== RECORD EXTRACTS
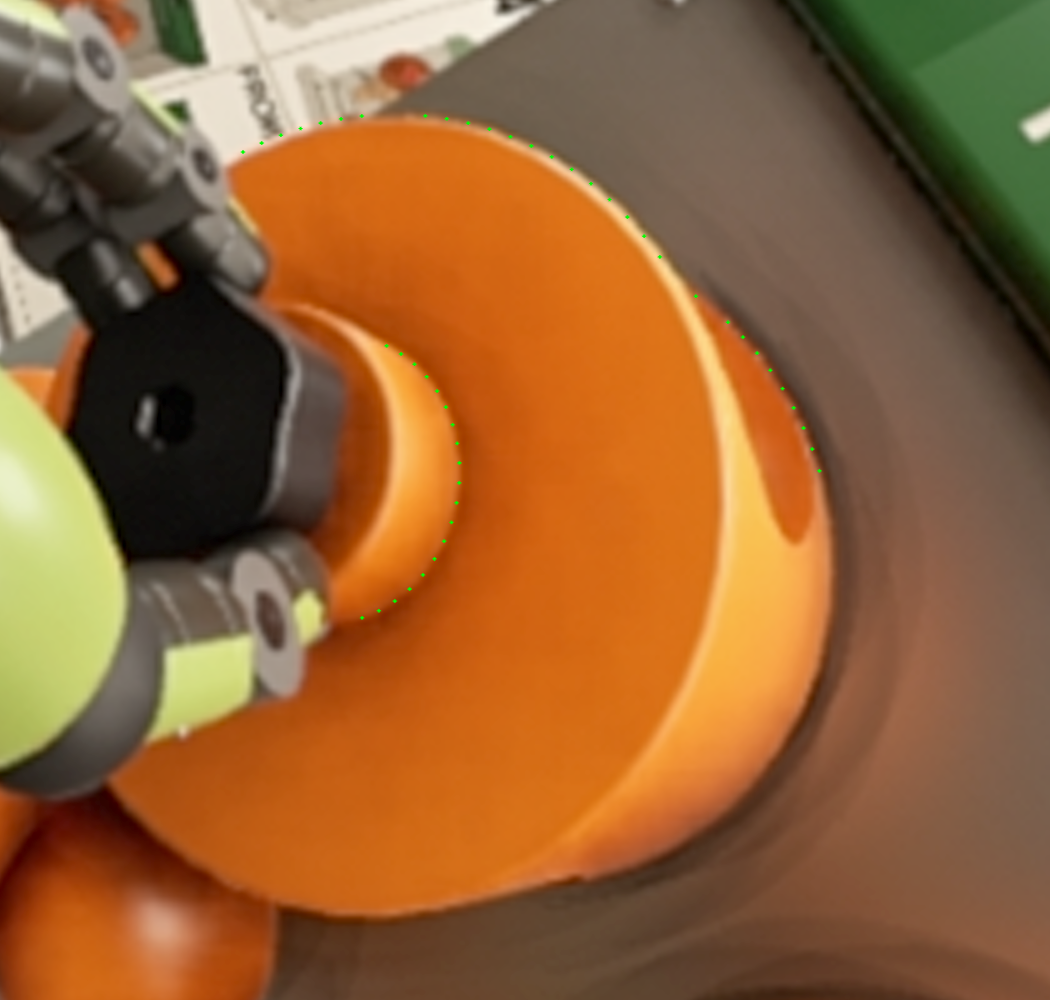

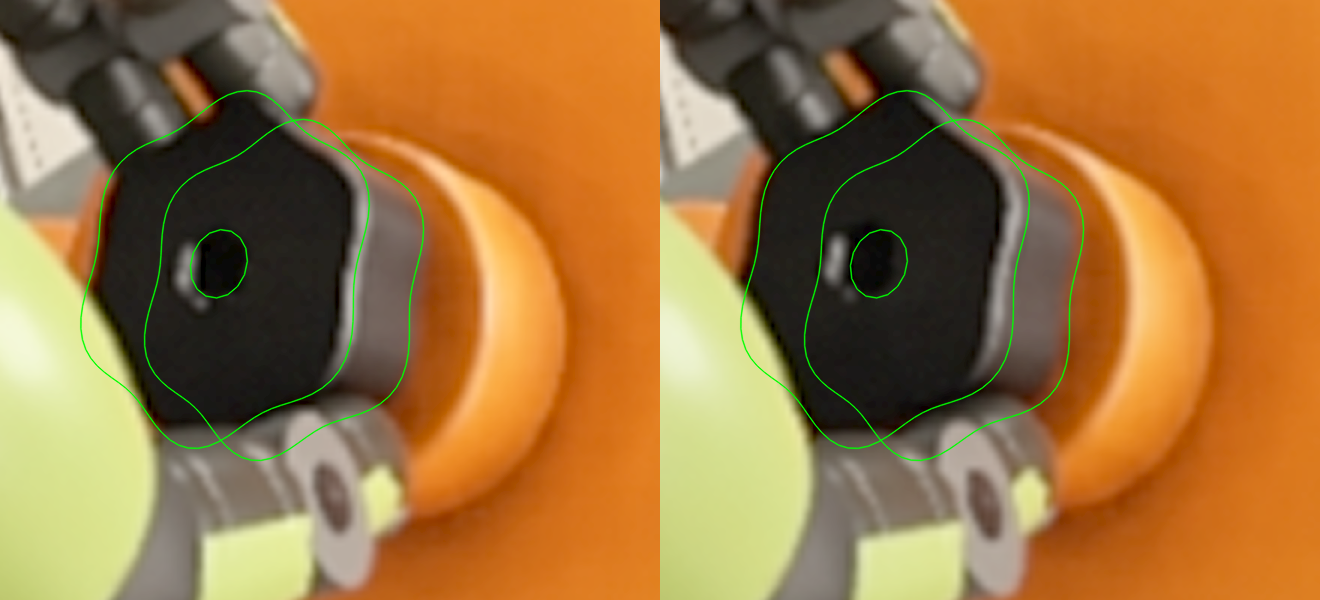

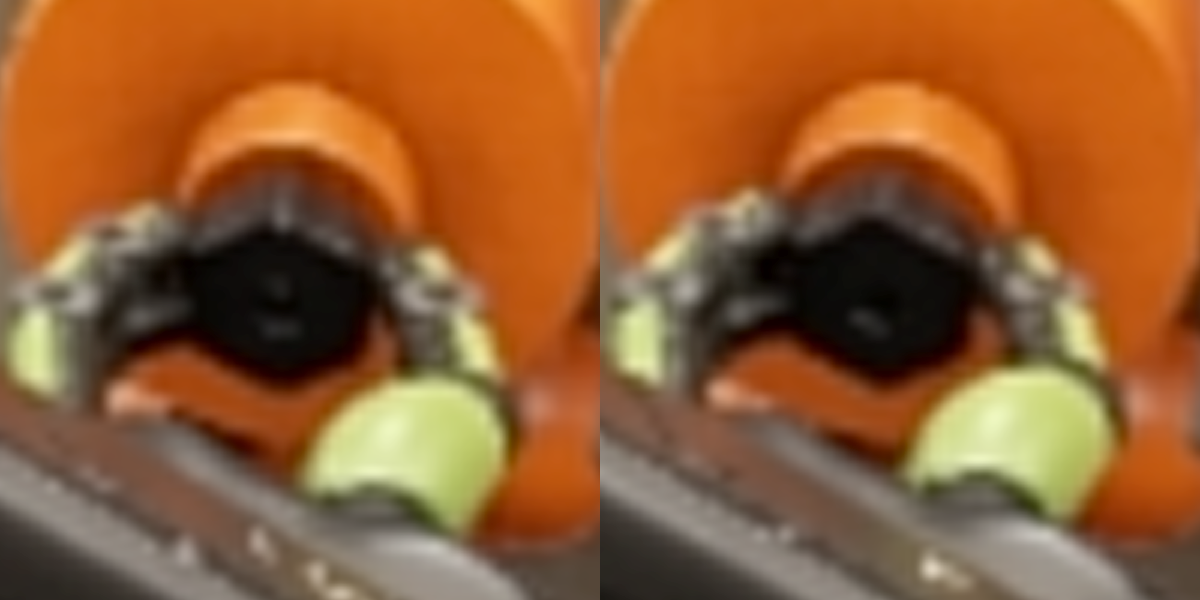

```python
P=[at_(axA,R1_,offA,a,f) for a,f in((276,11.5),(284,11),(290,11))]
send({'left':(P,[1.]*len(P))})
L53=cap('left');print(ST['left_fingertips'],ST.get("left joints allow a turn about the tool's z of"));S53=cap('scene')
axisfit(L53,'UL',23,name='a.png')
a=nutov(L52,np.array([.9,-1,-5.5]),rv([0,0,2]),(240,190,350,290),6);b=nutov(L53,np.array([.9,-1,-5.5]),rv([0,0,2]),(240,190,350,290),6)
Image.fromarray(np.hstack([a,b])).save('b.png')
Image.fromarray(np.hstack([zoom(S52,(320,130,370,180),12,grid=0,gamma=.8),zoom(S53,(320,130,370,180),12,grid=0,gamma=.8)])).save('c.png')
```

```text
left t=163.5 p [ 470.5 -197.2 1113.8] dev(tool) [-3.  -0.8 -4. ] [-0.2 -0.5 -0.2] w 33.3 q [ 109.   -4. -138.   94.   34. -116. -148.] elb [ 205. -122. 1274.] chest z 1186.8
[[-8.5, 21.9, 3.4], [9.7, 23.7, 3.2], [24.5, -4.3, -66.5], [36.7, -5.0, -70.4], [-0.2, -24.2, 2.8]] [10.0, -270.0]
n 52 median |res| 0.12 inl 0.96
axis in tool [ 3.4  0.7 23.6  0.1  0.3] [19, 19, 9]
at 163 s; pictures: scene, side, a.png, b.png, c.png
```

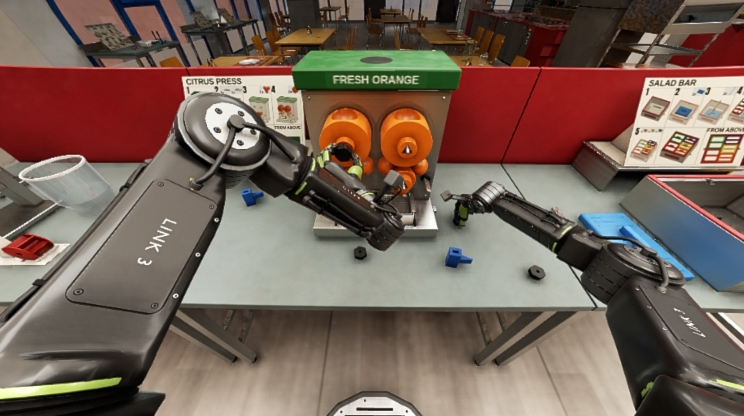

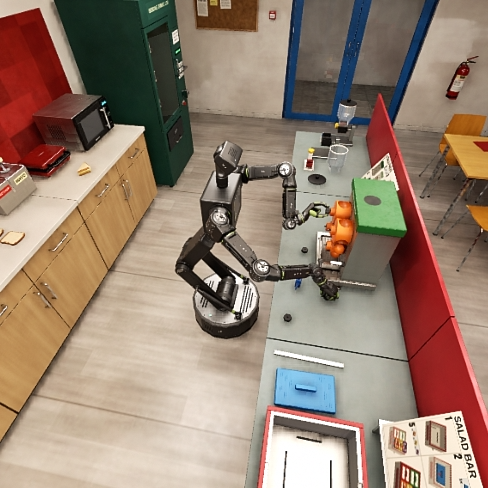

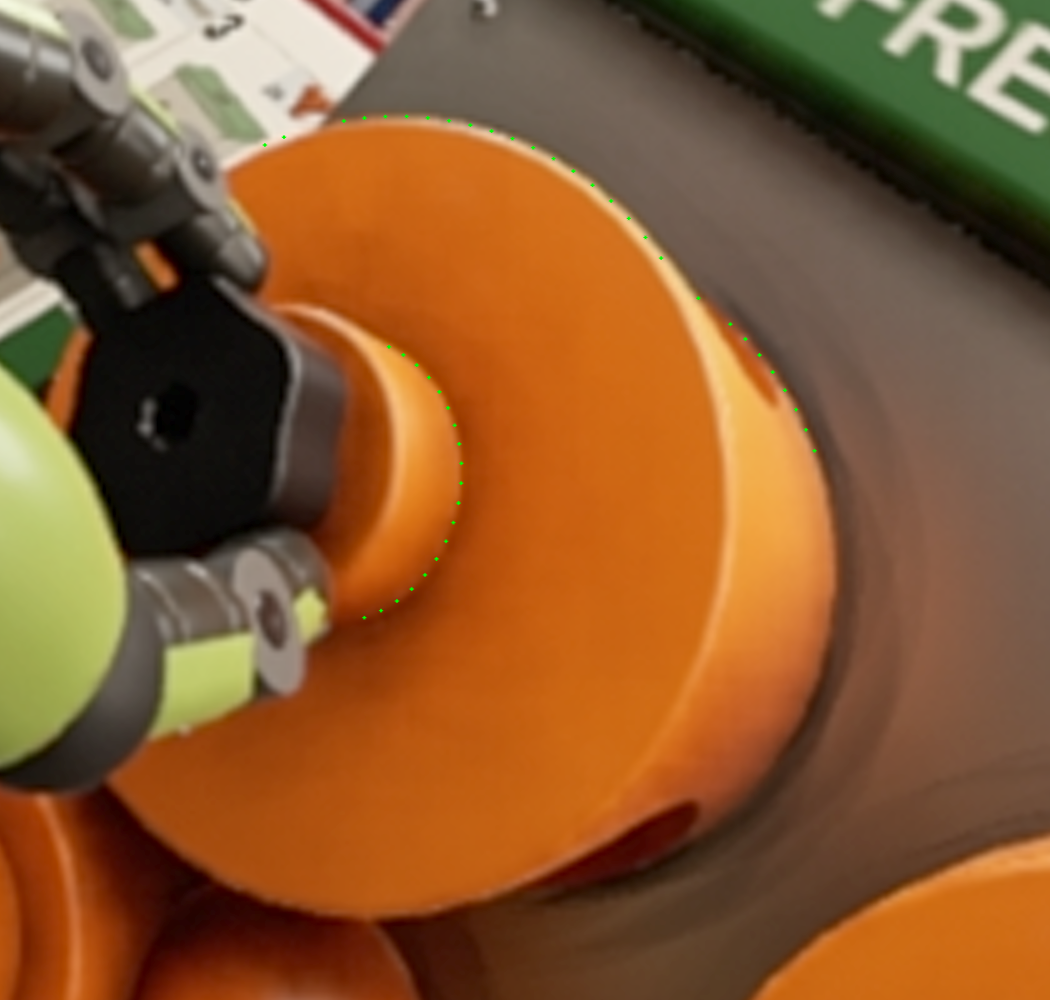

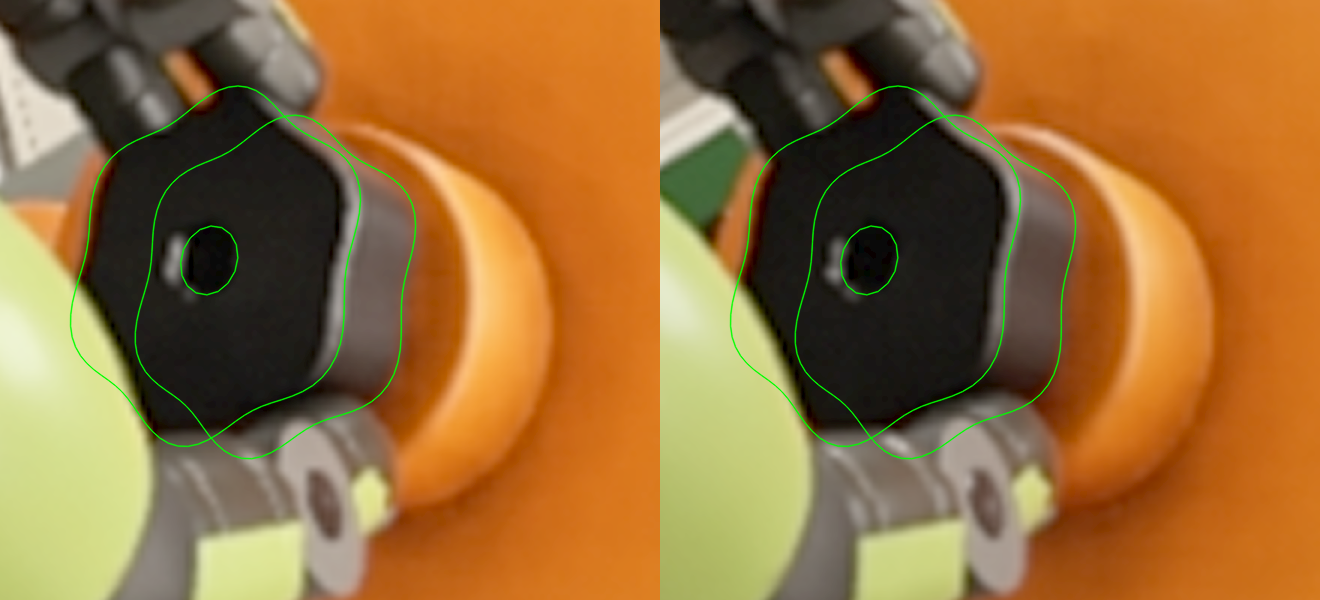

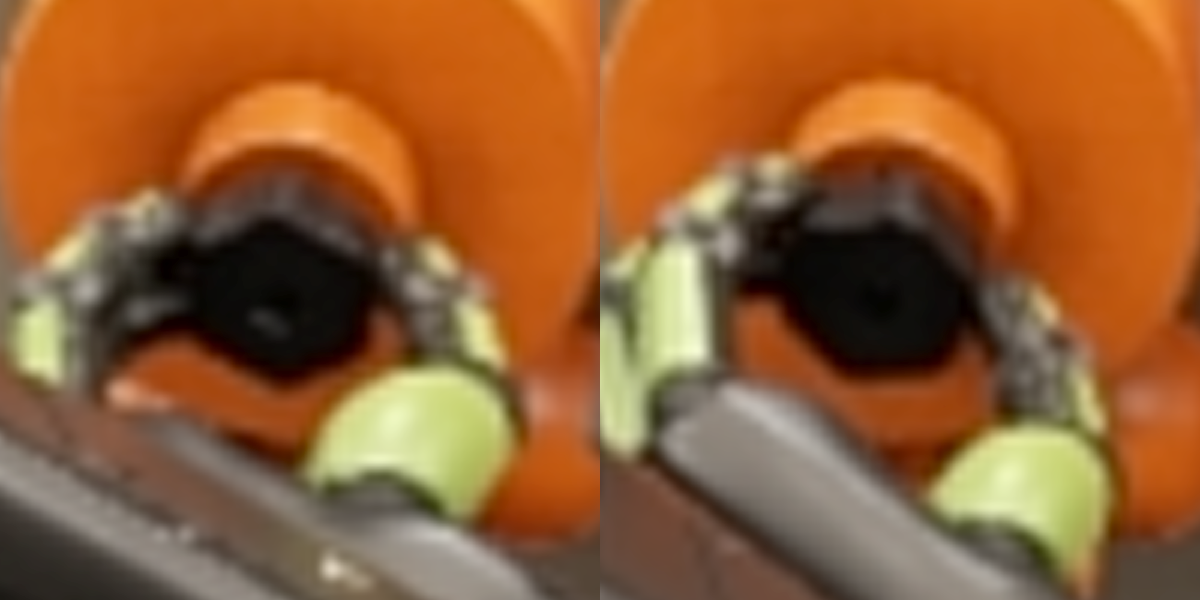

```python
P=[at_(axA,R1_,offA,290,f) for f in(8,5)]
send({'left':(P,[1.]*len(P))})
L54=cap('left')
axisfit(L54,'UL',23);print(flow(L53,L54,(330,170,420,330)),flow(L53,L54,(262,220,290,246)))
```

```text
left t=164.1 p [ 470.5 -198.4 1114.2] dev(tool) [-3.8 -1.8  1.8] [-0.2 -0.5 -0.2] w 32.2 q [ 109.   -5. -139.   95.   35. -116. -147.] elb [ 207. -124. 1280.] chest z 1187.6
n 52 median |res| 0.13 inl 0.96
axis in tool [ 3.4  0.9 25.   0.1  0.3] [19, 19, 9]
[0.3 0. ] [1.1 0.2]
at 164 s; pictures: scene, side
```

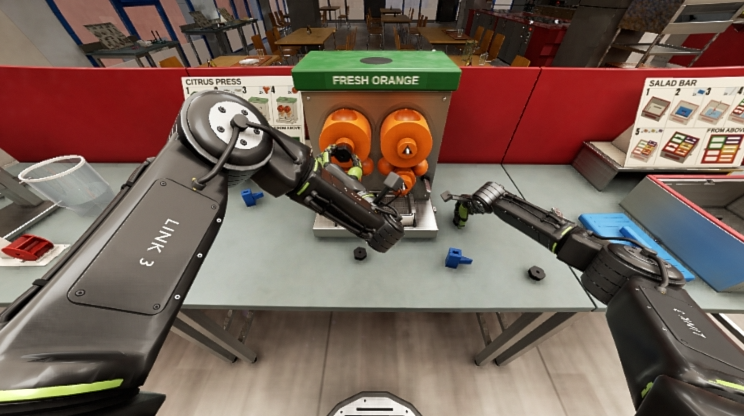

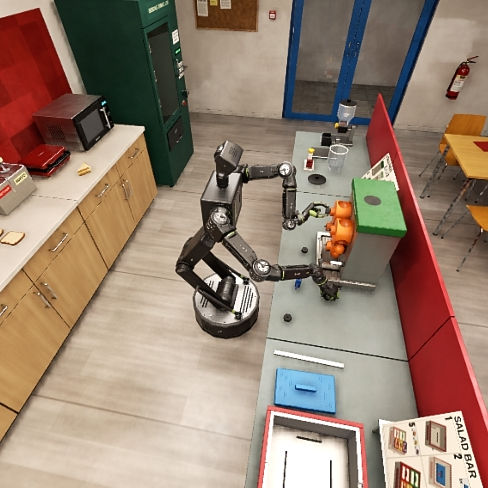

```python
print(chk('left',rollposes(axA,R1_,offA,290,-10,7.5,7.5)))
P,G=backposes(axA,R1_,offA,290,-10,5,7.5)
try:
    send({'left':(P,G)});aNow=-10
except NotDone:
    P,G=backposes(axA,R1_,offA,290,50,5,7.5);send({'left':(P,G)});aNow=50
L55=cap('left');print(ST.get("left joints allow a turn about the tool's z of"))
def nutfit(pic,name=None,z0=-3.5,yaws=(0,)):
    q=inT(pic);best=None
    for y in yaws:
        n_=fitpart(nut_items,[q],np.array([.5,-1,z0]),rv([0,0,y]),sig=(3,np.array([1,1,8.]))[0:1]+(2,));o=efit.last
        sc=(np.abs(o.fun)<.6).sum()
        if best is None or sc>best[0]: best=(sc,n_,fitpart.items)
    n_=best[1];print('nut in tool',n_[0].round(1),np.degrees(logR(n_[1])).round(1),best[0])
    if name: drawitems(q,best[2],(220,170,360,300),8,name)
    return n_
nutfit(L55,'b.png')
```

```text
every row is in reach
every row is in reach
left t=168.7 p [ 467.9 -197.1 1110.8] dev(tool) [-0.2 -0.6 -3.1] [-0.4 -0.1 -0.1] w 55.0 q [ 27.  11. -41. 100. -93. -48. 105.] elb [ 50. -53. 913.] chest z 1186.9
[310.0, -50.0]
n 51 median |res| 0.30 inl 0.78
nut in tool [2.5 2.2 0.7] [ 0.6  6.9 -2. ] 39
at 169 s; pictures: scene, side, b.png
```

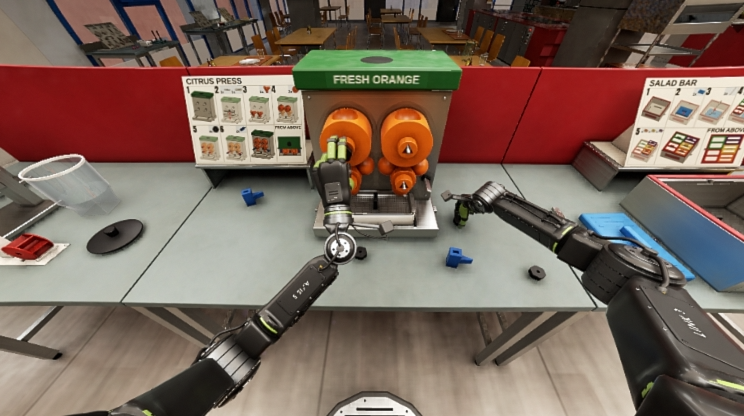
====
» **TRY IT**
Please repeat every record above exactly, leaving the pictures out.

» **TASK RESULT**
```python
P=[at_(axA,R1_,offA,a,f) for a,f in((276,11.5),(284,11),(290,11))]
send({'left':(P,[1.]*len(P))})
L53=cap('left');print(ST['left_fingertips'],ST.get("left joints allow a turn about the tool's z of"));S53=cap('scene')
axisfit(L53,'UL',23,name='a.png')
a=nutov(L52,np.array([.9,-1,-5.5]),rv([0,0,2]),(240,190,350,290),6);b=nutov(L53,np.array([.9,-1,-5.5]),rv([0,0,2]),(240,190,350,290),6)
Image.fromarray(np.hstack([a,b])).save('b.png')
Image.fromarray(np.hstack([zoom(S52,(320,130,370,180),12,grid=0,gamma=.8),zoom(S53,(320,130,370,180),12,grid=0,gamma=.8)])).save('c.png')
```

```text
left t=163.5 p [ 470.5 -197.2 1113.8] dev(tool) [-3.  -0.8 -4. ] [-0.2 -0.5 -0.2] w 33.3 q [ 109.   -4. -138.   94.   34. -116. -148.] elb [ 205. -122. 1274.] chest z 1186.8
[[-8.5, 21.9, 3.4], [9.7, 23.7, 3.2], [24.5, -4.3, -66.5], [36.7, -5.0, -70.4], [-0.2, -24.2, 2.8]] [10.0, -270.0]
n 52 median |res| 0.12 inl 0.96
axis in tool [ 3.4  0.7 23.6  0.1  0.3] [19, 19, 9]
at 163 s; pictures: scene, side, a.png, b.png, c.png
```






```python
P=[at_(axA,R1_,offA,290,f) for f in(8,5)]
send({'left':(P,[1.]*len(P))})
L54=cap('left')
axisfit(L54,'UL',23);print(flow(L53,L54,(330,170,420,330)),flow(L53,L54,(262,220,290,246)))
```

```text
left t=164.1 p [ 470.5 -198.4 1114.2] dev(tool) [-3.8 -1.8  1.8] [-0.2 -0.5 -0.2] w 32.2 q [ 109.   -5. -139.   95.   35. -116. -147.] elb [ 207. -124. 1280.] chest z 1187.6
n 52 median |res| 0.13 inl 0.96
axis in tool [ 3.4  0.9 25.   0.1  0.3] [19, 19, 9]
[0.3 0. ] [1.1 0.2]
at 164 s; pictures: scene, side
```



```python
print(chk('left',rollposes(axA,R1_,offA,290,-10,7.5,7.5)))
P,G=backposes(axA,R1_,offA,290,-10,5,7.5)
try:
    send({'left':(P,G)});aNow=-10
except NotDone:
    P,G=backposes(axA,R1_,offA,290,50,5,7.5);send({'left':(P,G)});aNow=50
L55=cap('left');print(ST.get("left joints allow a turn about the tool's z of"))
def nutfit(pic,name=None,z0=-3.5,yaws=(0,)):
    q=inT(pic);best=None
    for y in yaws:
        n_=fitpart(nut_items,[q],np.array([.5,-1,z0]),rv([0,0,y]),sig=(3,np.array([1,1,8.]))[0:1]+(2,));o=efit.last
        sc=(np.abs(o.fun)<.6).sum()
        if best is None or sc>best[0]: best=(sc,n_,fitpart.items)
    n_=best[1];print('nut in tool',n_[0].round(1),np.degrees(logR(n_[1])).round(1),best[0])
    if name: drawitems(q,best[2],(220,170,360,300),8,name)
    return n_
nutfit(L55,'b.png')
```

```text
every row is in reach
every row is in reach
left t=168.7 p [ 467.9 -197.1 1110.8] dev(tool) [-0.2 -0.6 -3.1] [-0.4 -0.1 -0.1] w 55.0 q [ 27.  11. -41. 100. -93. -48. 105.] elb [ 50. -53. 913.] chest z 1186.9
[310.0, -50.0]
n 51 median |res| 0.30 inl 0.78
nut in tool [2.5 2.2 0.7] [ 0.6  6.9 -2. ] 39
at 169 s; pictures: scene, side, b.png
```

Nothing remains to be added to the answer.